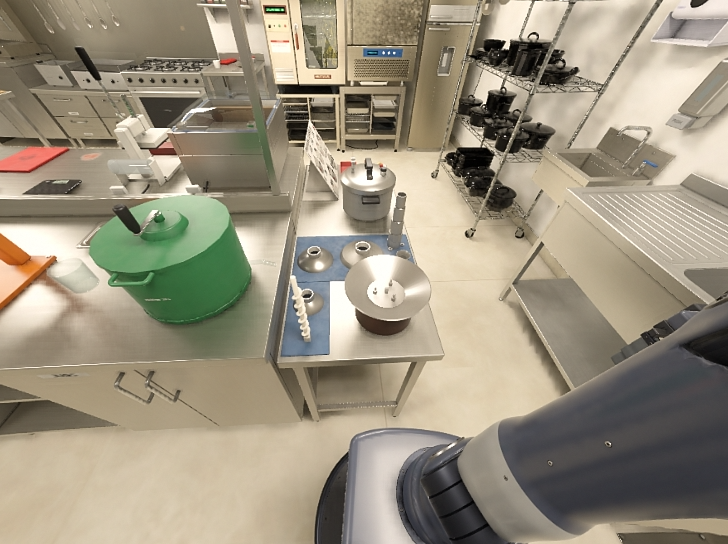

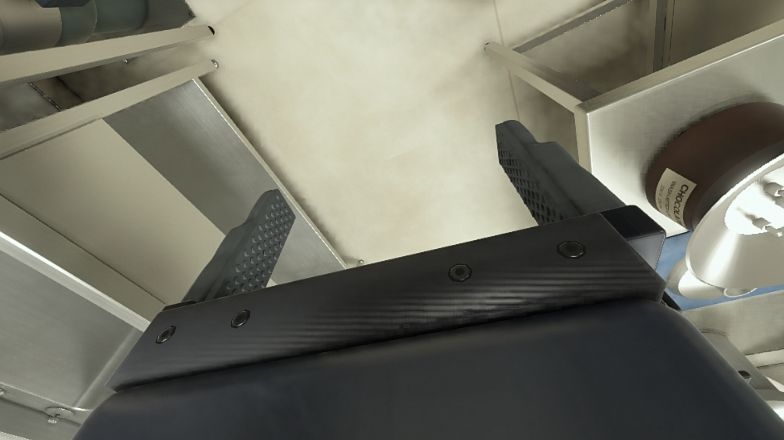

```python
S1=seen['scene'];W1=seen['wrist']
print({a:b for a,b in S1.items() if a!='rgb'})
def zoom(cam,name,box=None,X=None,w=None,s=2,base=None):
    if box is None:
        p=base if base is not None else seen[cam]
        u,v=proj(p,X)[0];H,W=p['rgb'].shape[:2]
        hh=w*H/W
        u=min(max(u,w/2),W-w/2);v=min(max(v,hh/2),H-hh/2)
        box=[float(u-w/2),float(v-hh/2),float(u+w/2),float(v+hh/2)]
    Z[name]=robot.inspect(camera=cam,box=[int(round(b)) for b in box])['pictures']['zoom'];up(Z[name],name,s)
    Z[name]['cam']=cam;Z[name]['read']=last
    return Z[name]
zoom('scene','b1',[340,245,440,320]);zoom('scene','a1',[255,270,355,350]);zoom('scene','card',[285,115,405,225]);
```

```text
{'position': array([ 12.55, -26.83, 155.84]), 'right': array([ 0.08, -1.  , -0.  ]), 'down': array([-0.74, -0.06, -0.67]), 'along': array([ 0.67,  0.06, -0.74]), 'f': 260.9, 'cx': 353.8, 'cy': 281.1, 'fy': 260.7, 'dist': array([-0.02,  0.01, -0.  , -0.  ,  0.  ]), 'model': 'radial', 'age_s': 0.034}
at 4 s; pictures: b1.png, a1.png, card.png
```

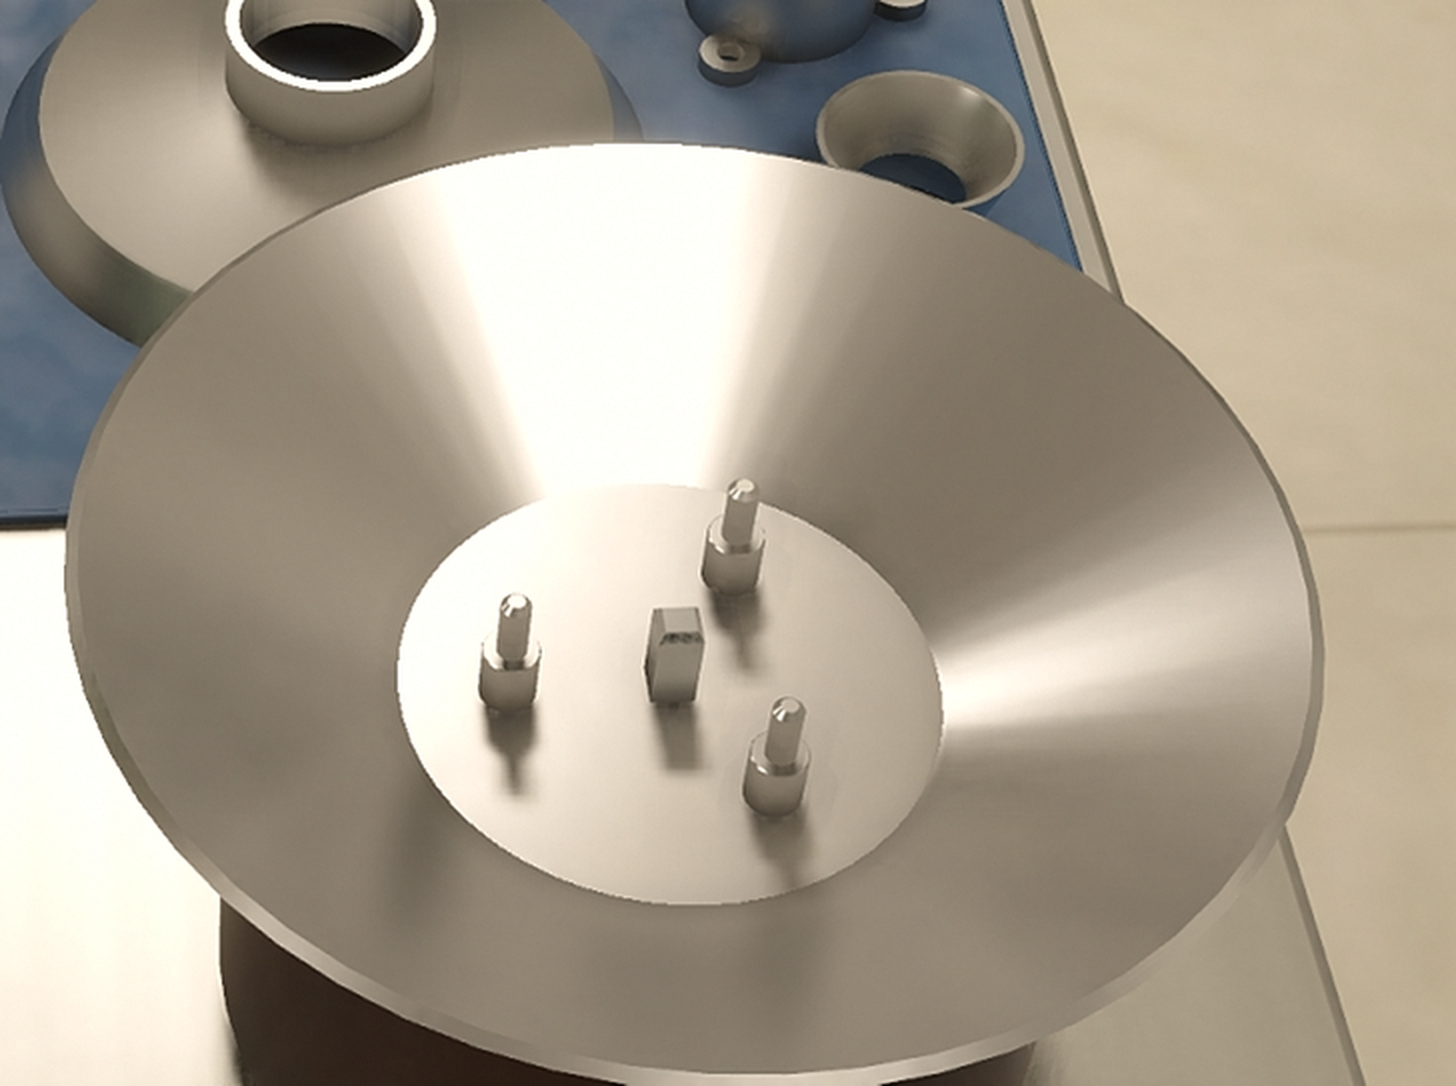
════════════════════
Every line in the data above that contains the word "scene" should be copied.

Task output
S1=seen['scene'];W1=seen['wrist']
zoom('scene','b1',[340,245,440,320]);zoom('scene','a1',[255,270,355,350]);zoom('scene','card',[285,115,405,225]);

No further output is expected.